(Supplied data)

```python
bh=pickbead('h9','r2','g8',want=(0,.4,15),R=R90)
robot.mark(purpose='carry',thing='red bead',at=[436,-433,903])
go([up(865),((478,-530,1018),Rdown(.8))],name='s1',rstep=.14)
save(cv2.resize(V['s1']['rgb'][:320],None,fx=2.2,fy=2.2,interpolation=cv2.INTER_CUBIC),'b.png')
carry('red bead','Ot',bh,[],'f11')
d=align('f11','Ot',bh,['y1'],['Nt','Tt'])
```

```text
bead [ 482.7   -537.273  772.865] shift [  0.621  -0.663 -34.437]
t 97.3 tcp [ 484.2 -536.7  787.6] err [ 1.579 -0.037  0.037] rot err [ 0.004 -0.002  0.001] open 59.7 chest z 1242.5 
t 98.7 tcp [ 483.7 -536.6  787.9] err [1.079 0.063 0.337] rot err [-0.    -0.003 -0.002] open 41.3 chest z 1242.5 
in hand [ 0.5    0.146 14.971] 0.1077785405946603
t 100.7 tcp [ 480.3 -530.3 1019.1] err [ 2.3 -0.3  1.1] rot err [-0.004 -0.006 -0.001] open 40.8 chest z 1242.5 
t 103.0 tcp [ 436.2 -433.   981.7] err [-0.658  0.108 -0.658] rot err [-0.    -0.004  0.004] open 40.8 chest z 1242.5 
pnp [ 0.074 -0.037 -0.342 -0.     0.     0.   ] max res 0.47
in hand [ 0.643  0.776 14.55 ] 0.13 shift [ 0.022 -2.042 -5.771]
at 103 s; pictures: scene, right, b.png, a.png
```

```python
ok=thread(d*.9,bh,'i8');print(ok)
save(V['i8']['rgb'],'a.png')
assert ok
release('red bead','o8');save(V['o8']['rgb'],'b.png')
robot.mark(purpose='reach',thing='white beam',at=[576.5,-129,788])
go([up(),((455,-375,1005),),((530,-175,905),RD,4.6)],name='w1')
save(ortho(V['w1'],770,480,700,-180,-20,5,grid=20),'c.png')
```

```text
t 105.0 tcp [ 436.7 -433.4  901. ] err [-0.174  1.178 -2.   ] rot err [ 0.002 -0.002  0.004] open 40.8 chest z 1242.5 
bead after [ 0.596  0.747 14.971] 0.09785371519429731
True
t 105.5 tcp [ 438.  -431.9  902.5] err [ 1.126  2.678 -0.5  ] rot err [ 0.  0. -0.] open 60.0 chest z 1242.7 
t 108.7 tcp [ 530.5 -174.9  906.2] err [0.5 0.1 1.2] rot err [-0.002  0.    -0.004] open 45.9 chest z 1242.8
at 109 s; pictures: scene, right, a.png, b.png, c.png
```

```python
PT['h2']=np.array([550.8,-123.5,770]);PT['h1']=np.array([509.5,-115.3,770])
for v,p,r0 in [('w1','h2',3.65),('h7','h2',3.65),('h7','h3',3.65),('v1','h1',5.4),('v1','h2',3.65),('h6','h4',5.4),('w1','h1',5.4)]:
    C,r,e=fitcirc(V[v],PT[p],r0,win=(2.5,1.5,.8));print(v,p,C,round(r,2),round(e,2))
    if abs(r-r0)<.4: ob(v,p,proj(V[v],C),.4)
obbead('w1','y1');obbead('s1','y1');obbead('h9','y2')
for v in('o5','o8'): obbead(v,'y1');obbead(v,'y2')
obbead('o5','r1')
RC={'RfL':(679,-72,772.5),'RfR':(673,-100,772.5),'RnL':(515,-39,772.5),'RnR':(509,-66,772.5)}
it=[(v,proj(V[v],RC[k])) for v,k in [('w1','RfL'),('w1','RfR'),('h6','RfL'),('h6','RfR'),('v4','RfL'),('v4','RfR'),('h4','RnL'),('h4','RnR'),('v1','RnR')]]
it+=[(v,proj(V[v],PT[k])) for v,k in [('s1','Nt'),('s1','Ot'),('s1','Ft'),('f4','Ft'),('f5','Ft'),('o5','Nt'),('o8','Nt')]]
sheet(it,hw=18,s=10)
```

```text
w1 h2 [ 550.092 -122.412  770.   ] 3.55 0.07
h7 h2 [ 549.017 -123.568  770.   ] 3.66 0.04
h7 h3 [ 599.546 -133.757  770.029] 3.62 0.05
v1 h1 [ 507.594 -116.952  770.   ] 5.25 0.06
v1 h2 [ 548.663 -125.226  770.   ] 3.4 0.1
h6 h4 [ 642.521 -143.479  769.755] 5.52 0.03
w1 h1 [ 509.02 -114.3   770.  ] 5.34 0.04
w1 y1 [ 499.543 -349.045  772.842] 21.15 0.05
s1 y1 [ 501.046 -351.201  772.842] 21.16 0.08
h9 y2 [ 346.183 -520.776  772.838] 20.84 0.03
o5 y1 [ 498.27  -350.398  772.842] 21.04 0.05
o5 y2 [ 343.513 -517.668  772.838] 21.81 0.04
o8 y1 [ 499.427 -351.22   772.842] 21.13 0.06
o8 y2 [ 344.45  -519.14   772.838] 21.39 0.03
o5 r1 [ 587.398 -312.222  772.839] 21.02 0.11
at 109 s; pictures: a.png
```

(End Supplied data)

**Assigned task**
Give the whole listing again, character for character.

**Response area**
```python
bh=pickbead('h9','r2','g8',want=(0,.4,15),R=R90)
robot.mark(purpose='carry',thing='red bead',at=[436,-433,903])
go([up(865),((478,-530,1018),Rdown(.8))],name='s1',rstep=.14)
save(cv2.resize(V['s1']['rgb'][:320],None,fx=2.2,fy=2.2,interpolation=cv2.INTER_CUBIC),'b.png')
carry('red bead','Ot',bh,[],'f11')
d=align('f11','Ot',bh,['y1'],['Nt','Tt'])
```

```text
bead [ 482.7   -537.273  772.865] shift [  0.621  -0.663 -34.437]
t 97.3 tcp [ 484.2 -536.7  787.6] err [ 1.579 -0.037  0.037] rot err [ 0.004 -0.002  0.001] open 59.7 chest z 1242.5 
t 98.7 tcp [ 483.7 -536.6  787.9] err [1.079 0.063 0.337] rot err [-0.    -0.003 -0.002] open 41.3 chest z 1242.5 
in hand [ 0.5    0.146 14.971] 0.1077785405946603
t 100.7 tcp [ 480.3 -530.3 1019.1] err [ 2.3 -0.3  1.1] rot err [-0.004 -0.006 -0.001] open 40.8 chest z 1242.5 
t 103.0 tcp [ 436.2 -433.   981.7] err [-0.658  0.108 -0.658] rot err [-0.    -0.004  0.004] open 40.8 chest z 1242.5 
pnp [ 0.074 -0.037 -0.342 -0.     0.     0.   ] max res 0.47
in hand [ 0.643  0.776 14.55 ] 0.13 shift [ 0.022 -2.042 -5.771]
at 103 s; pictures: scene, right, b.png, a.png
```

```python
ok=thread(d*.9,bh,'i8');print(ok)
save(V['i8']['rgb'],'a.png')
assert ok
release('red bead','o8');save(V['o8']['rgb'],'b.png')
robot.mark(purpose='reach',thing='white beam',at=[576.5,-129,788])
go([up(),((455,-375,1005),),((530,-175,905),RD,4.6)],name='w1')
save(ortho(V['w1'],770,480,700,-180,-20,5,grid=20),'c.png')
```

```text
t 105.0 tcp [ 436.7 -433.4  901. ] err [-0.174  1.178 -2.   ] rot err [ 0.002 -0.002  0.004] open 40.8 chest z 1242.5 
bead after [ 0.596  0.747 14.971] 0.09785371519429731
True
t 105.5 tcp [ 438.  -431.9  902.5] err [ 1.126  2.678 -0.5  ] rot err [ 0.  0. -0.] open 60.0 chest z 1242.7 
t 108.7 tcp [ 530.5 -174.9  906.2] err [0.5 0.1 1.2] rot err [-0.002  0.    -0.004] open 45.9 chest z 1242.8
at 109 s; pictures: scene, right, a.png, b.png, c.png
```

```python
PT['h2']=np.array([550.8,-123.5,770]);PT['h1']=np.array([509.5,-115.3,770])
for v,p,r0 in [('w1','h2',3.65),('h7','h2',3.65),('h7','h3',3.65),('v1','h1',5.4),('v1','h2',3.65),('h6','h4',5.4),('w1','h1',5.4)]:
    C,r,e=fitcirc(V[v],PT[p],r0,win=(2.5,1.5,.8));print(v,p,C,round(r,2),round(e,2))
    if abs(r-r0)<.4: ob(v,p,proj(V[v],C),.4)
obbead('w1','y1');obbead('s1','y1');obbead('h9','y2')
for v in('o5','o8'): obbead(v,'y1');obbead(v,'y2')
obbead('o5','r1')
RC={'RfL':(679,-72,772.5),'RfR':(673,-100,772.5),'RnL':(515,-39,772.5),'RnR':(509,-66,772.5)}
it=[(v,proj(V[v],RC[k])) for v,k in [('w1','RfL'),('w1','RfR'),('h6','RfL'),('h6','RfR'),('v4','RfL'),('v4','RfR'),('h4','RnL'),('h4','RnR'),('v1','RnR')]]
it+=[(v,proj(V[v],PT[k])) for v,k in [('s1','Nt'),('s1','Ot'),('s1','Ft'),('f4','Ft'),('f5','Ft'),('o5','Nt'),('o8','Nt')]]
sheet(it,hw=18,s=10)
```

```text
w1 h2 [ 550.092 -122.412  770.   ] 3.55 0.07
h7 h2 [ 549.017 -123.568  770.   ] 3.66 0.04
h7 h3 [ 599.546 -133.757  770.029] 3.62 0.05
v1 h1 [ 507.594 -116.952  770.   ] 5.25 0.06
v1 h2 [ 548.663 -125.226  770.   ] 3.4 0.1
h6 h4 [ 642.521 -143.479  769.755] 5.52 0.03
w1 h1 [ 509.02 -114.3   770.  ] 5.34 0.04
w1 y1 [ 499.543 -349.045  772.842] 21.15 0.05
s1 y1 [ 501.046 -351.201  772.842] 21.16 0.08
h9 y2 [ 346.183 -520.776  772.838] 20.84 0.03
o5 y1 [ 498.27  -350.398  772.842] 21.04 0.05
o5 y2 [ 343.513 -517.668  772.838] 21.81 0.04
o8 y1 [ 499.427 -351.22   772.842] 21.13 0.06
o8 y2 [ 344.45  -519.14   772.838] 21.39 0.03
o5 r1 [ 587.398 -312.222  772.839] 21.02 0.11
at 109 s; pictures: a.png
```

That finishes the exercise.